Characterization of the zebrafish atxn1/axh gene family

Kerri M. Carlson, Laura Melcher, Shaojuan Lai, Huda Y. Zoghbi, H. Brent Clark, Harry T Orr

Research output: Contribution to journalArticlepeer-review

15 Scopus citations

Abstract

In mammals, ataxin-1 (ATXN1) is a member of a family of proteins in which each member contains an AXH domain. Expansion of the polyglutamine tract in ATXN1 causes the neurodegenerative disease, spinocerebellar ataxia type 1 (SCA1) with prominent cerebellar pathology. Toward a further characterization of the genetic diversification of the ATXN1/AXH gene family, we identified and characterized members of this gene family in zebrafish, a lower vertebrate with a cerebellum. The zebrafish genome encodes two ATXN1 homologs, atxn1a and atxn1b, and one ATXN1L homolog, atxn1l. Key biochemical features of the human ATXN1 protein not seen in the invertebrate homologs (a nuclear localization sequence and a site of phosphorylation at serine 776) are conserved in the zebrafish homologs, and all three zebrafish Atxn1/Axh proteins behave similarly to their human counterparts in tissue-culture cells.

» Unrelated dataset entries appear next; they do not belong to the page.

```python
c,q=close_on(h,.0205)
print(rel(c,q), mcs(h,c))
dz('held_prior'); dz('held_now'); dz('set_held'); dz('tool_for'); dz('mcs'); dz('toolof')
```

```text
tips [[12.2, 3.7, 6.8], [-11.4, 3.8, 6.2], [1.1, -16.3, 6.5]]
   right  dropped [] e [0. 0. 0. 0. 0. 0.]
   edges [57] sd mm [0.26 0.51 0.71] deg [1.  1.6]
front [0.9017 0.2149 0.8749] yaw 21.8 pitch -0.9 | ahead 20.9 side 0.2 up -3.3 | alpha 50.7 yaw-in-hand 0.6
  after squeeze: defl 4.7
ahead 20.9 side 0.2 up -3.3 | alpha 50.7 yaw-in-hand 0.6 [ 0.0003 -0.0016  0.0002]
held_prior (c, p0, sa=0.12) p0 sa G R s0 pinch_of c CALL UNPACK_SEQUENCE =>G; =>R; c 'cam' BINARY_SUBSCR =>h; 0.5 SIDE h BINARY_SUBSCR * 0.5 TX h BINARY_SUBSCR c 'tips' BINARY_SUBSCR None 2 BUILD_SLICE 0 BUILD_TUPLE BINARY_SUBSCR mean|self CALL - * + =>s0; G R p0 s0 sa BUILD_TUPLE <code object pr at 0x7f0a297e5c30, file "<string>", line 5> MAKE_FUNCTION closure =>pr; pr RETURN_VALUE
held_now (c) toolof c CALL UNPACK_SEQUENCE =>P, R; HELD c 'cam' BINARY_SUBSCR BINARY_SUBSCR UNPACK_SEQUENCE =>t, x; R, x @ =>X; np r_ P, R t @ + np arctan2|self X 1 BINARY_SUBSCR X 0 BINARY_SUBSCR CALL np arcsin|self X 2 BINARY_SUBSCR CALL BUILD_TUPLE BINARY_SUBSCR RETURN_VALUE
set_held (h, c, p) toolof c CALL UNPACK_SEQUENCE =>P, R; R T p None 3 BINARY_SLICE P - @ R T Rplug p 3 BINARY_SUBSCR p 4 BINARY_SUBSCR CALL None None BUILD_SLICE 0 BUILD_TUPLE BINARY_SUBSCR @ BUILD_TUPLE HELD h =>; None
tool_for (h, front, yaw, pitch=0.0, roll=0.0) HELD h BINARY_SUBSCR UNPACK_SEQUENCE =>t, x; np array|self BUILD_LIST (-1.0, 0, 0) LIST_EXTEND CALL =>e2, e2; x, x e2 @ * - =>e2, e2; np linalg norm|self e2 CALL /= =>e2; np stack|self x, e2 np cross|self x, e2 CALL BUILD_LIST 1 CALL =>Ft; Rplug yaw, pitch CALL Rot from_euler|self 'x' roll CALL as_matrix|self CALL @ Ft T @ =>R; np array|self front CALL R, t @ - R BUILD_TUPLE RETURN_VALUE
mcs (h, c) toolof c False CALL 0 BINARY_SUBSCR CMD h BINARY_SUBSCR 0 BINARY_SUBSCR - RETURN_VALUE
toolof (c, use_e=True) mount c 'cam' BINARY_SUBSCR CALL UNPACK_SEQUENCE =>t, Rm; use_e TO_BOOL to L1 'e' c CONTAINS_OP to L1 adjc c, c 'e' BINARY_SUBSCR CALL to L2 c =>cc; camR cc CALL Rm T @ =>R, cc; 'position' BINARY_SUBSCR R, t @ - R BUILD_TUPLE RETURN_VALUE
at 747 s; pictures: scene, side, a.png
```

Importantly, each of the three homologs is expressed in the zebrafish cerebellum, which in humans, is a prominent site of SCA1 pathogenesis. In addition, atxn1a and atxn1b are expressed in the developing zebrafish cerebellum. These data show that in zebrafish, a lower vertebrate, the complexity of the atxn1/axh gene family is more similar to higher vertebrates than invertebrates with a simple central nervous system and suggests a relationship between the diversification of the ATXN1/AXH gene family and the development of a complex central nervous system, including a cerebellum.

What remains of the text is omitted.